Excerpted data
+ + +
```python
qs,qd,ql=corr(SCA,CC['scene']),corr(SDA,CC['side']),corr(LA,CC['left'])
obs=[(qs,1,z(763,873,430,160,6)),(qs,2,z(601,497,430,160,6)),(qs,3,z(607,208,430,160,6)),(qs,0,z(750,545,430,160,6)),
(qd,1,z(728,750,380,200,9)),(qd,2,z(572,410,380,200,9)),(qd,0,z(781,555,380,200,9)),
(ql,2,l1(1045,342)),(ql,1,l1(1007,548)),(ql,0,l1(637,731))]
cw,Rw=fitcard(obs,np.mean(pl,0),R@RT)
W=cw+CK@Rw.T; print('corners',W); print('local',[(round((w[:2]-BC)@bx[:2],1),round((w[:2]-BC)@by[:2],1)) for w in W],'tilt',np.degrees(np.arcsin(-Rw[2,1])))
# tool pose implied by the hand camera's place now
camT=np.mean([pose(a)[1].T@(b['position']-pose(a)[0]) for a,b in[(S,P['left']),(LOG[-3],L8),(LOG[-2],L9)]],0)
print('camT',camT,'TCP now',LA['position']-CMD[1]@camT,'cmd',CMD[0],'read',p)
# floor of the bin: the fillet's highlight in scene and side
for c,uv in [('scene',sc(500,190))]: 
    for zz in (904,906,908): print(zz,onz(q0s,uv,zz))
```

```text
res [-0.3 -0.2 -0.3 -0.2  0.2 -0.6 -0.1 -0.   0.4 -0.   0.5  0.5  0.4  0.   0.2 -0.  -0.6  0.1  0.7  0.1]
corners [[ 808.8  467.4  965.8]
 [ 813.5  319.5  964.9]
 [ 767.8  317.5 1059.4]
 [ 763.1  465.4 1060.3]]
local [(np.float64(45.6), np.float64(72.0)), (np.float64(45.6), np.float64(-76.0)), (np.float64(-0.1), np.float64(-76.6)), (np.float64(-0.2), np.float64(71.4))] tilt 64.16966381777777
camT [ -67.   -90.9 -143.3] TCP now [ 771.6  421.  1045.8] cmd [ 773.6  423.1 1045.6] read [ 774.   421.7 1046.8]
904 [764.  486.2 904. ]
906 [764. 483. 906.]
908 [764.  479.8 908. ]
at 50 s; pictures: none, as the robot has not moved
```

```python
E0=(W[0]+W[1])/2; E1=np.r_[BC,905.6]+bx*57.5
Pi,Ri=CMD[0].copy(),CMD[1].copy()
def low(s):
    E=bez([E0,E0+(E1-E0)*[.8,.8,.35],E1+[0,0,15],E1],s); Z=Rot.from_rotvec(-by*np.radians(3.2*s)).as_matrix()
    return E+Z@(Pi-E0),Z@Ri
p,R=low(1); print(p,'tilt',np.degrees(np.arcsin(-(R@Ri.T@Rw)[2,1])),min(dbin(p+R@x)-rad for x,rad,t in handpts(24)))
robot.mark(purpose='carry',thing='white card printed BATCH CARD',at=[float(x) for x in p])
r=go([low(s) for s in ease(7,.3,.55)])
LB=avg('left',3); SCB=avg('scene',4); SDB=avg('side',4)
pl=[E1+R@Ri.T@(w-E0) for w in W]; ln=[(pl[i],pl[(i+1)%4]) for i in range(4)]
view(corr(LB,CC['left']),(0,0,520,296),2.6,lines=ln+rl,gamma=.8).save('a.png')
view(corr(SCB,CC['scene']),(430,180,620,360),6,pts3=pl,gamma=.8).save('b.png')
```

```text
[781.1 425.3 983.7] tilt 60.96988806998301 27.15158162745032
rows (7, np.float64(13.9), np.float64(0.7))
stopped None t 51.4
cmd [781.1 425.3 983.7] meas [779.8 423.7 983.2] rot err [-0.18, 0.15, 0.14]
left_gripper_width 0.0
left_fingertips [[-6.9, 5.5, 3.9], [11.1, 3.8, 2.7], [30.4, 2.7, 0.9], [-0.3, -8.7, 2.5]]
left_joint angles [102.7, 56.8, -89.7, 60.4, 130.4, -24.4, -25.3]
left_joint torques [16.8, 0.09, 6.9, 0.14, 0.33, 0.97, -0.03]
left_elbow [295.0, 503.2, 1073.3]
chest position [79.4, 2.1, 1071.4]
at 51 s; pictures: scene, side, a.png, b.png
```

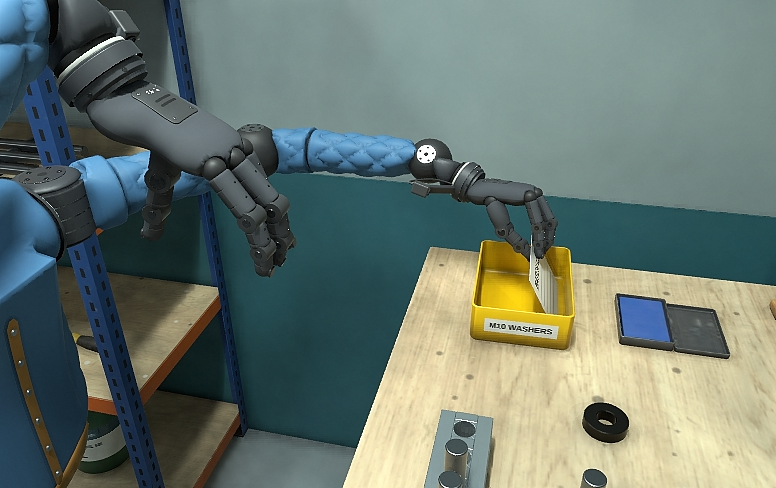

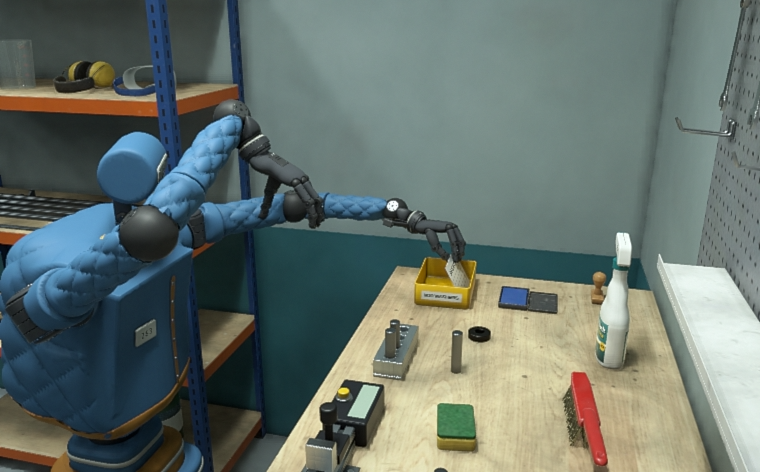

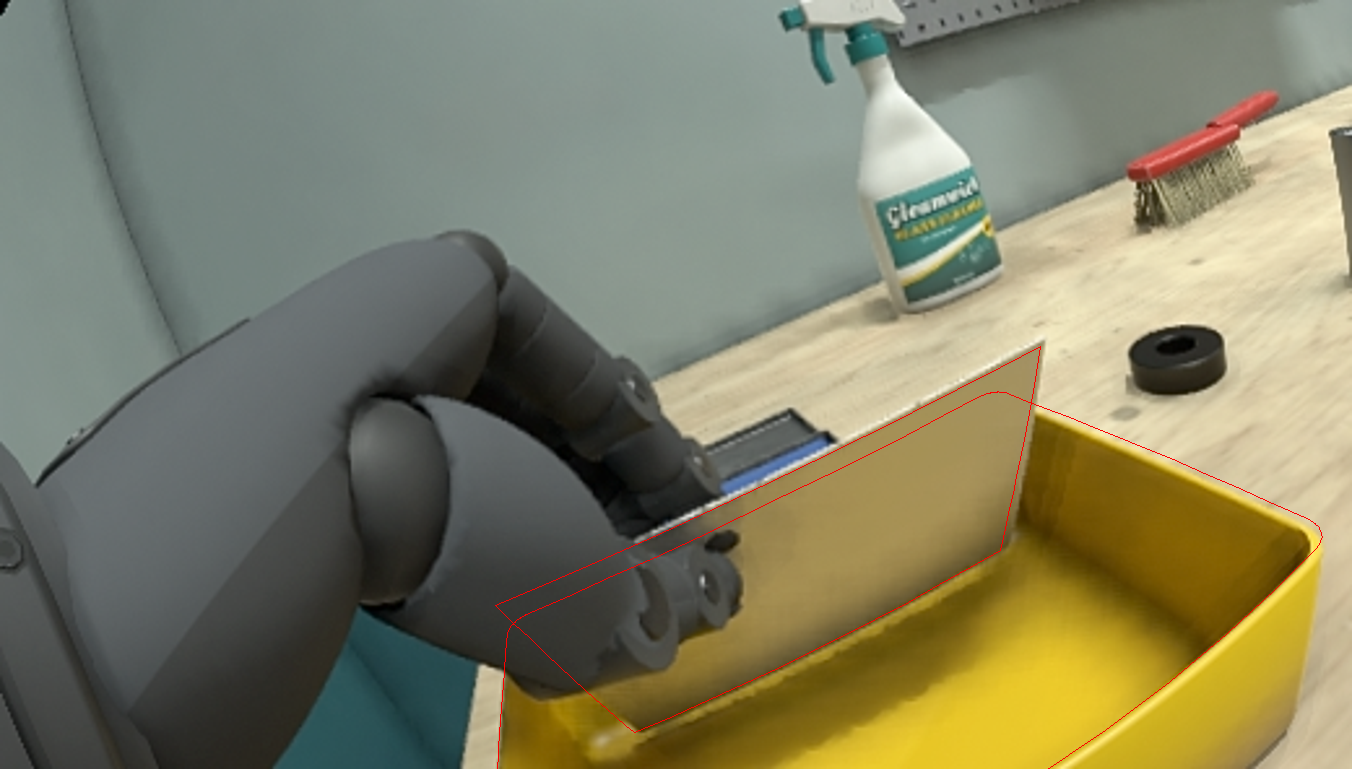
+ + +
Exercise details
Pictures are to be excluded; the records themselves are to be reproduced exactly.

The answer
```python
qs,qd,ql=corr(SCA,CC['scene']),corr(SDA,CC['side']),corr(LA,CC['left'])
obs=[(qs,1,z(763,873,430,160,6)),(qs,2,z(601,497,430,160,6)),(qs,3,z(607,208,430,160,6)),(qs,0,z(750,545,430,160,6)),
(qd,1,z(728,750,380,200,9)),(qd,2,z(572,410,380,200,9)),(qd,0,z(781,555,380,200,9)),
(ql,2,l1(1045,342)),(ql,1,l1(1007,548)),(ql,0,l1(637,731))]
cw,Rw=fitcard(obs,np.mean(pl,0),R@RT)
W=cw+CK@Rw.T; print('corners',W); print('local',[(round((w[:2]-BC)@bx[:2],1),round((w[:2]-BC)@by[:2],1)) for w in W],'tilt',np.degrees(np.arcsin(-Rw[2,1])))
# tool pose implied by the hand camera's place now
camT=np.mean([pose(a)[1].T@(b['position']-pose(a)[0]) for a,b in[(S,P['left']),(LOG[-3],L8),(LOG[-2],L9)]],0)
print('camT',camT,'TCP now',LA['position']-CMD[1]@camT,'cmd',CMD[0],'read',p)
# floor of the bin: the fillet's highlight in scene and side
for c,uv in [('scene',sc(500,190))]: 
    for zz in (904,906,908): print(zz,onz(q0s,uv,zz))
```

```text
res [-0.3 -0.2 -0.3 -0.2  0.2 -0.6 -0.1 -0.   0.4 -0.   0.5  0.5  0.4  0.   0.2 -0.  -0.6  0.1  0.7  0.1]
corners [[ 808.8  467.4  965.8]
 [ 813.5  319.5  964.9]
 [ 767.8  317.5 1059.4]
 [ 763.1  465.4 1060.3]]
local [(np.float64(45.6), np.float64(72.0)), (np.float64(45.6), np.float64(-76.0)), (np.float64(-0.1), np.float64(-76.6)), (np.float64(-0.2), np.float64(71.4))] tilt 64.16966381777777
camT [ -67.   -90.9 -143.3] TCP now [ 771.6  421.  1045.8] cmd [ 773.6  423.1 1045.6] read [ 774.   421.7 1046.8]
904 [764.  486.2 904. ]
906 [764. 483. 906.]
908 [764.  479.8 908. ]
at 50 s; pictures: none, as the robot has not moved
```

```python
E0=(W[0]+W[1])/2; E1=np.r_[BC,905.6]+bx*57.5
Pi,Ri=CMD[0].copy(),CMD[1].copy()
def low(s):
    E=bez([E0,E0+(E1-E0)*[.8,.8,.35],E1+[0,0,15],E1],s); Z=Rot.from_rotvec(-by*np.radians(3.2*s)).as_matrix()
    return E+Z@(Pi-E0),Z@Ri
p,R=low(1); print(p,'tilt',np.degrees(np.arcsin(-(R@Ri.T@Rw)[2,1])),min(dbin(p+R@x)-rad for x,rad,t in handpts(24)))
robot.mark(purpose='carry',thing='white card printed BATCH CARD',at=[float(x) for x in p])
r=go([low(s) for s in ease(7,.3,.55)])
LB=avg('left',3); SCB=avg('scene',4); SDB=avg('side',4)
pl=[E1+R@Ri.T@(w-E0) for w in W]; ln=[(pl[i],pl[(i+1)%4]) for i in range(4)]
view(corr(LB,CC['left']),(0,0,520,296),2.6,lines=ln+rl,gamma=.8).save('a.png')
view(corr(SCB,CC['scene']),(430,180,620,360),6,pts3=pl,gamma=.8).save('b.png')
```

```text
[781.1 425.3 983.7] tilt 60.96988806998301 27.15158162745032
rows (7, np.float64(13.9), np.float64(0.7))
stopped None t 51.4
cmd [781.1 425.3 983.7] meas [779.8 423.7 983.2] rot err [-0.18, 0.15, 0.14]
left_gripper_width 0.0
left_fingertips [[-6.9, 5.5, 3.9], [11.1, 3.8, 2.7], [30.4, 2.7, 0.9], [-0.3, -8.7, 2.5]]
left_joint angles [102.7, 56.8, -89.7, 60.4, 130.4, -24.4, -25.3]
left_joint torques [16.8, 0.09, 6.9, 0.14, 0.33, 0.97, -0.03]
left_elbow [295.0, 503.2, 1073.3]
chest position [79.4, 2.1, 1071.4]
at 51 s; pictures: scene, side, a.png, b.png
```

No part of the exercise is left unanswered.